The Earl of Aberdeen

was not aware of any objection to the production of the papers asked for by the noble Marquess the more especially as they had already been made public. He entirely concurred in all that had fallen from the noble Marquess as to the necessity of establishing a sufficient controlling authority in China, in order to protect our intercourse with that country, for unless it were conducted with the utmost prudence and discretion on the part of those trading to the Chinese ports, we might soon be embroiled again with the Chinese Government. But it must be remembered that the treaty had not yet been ratified. He could assure the noble Marquess and the House, that as soon as the ratification of the treaty was received no time would be lost in preparing to carry into effect all measures that would be necessary to give security and permanency to our relations with China; but at present it would be premature.
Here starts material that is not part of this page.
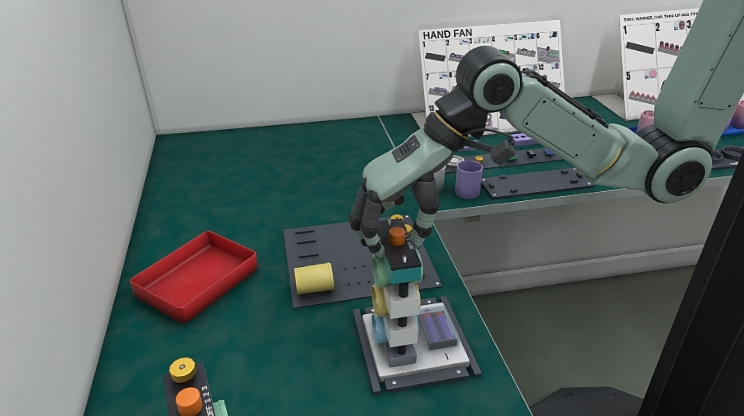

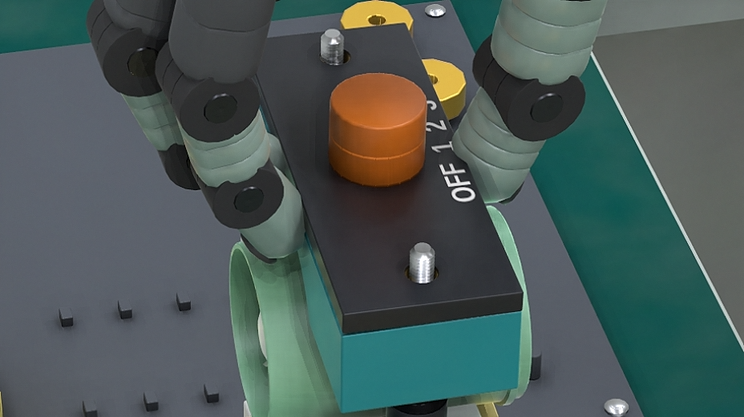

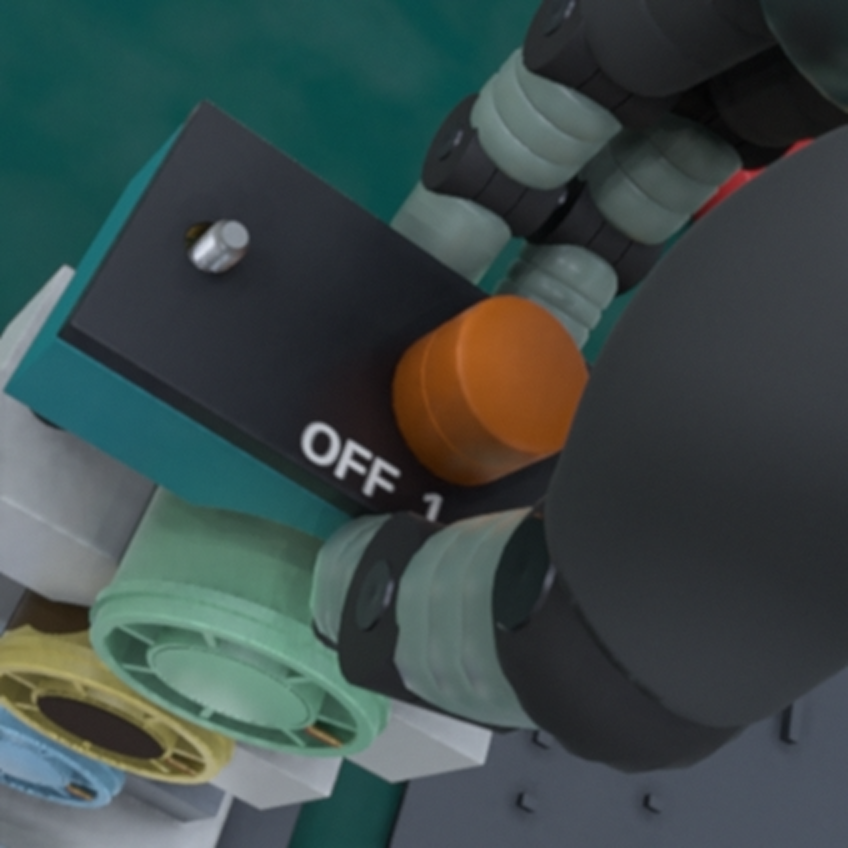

The island of Hongkong, when fully ceded to her Majesty, would be in the situation of a Crown colony, and her Majesty, by the advice of her Council, might establish courts there without the intervention of Parliament, but she could not do so in any of the five ports to which we were to have access. It was essential that any one filling the high station of her Majesty's representative in China should possess the confidence of Government and, he was happy to say, that no one could better deserve it than the distinguished and gallant officer now in that country. They could not proceed to legislate without further information, and, as they could not communicate with him under five or six months, he did not propose to bring in any measure in the present Session.

The motion agreed to.

House adjourned.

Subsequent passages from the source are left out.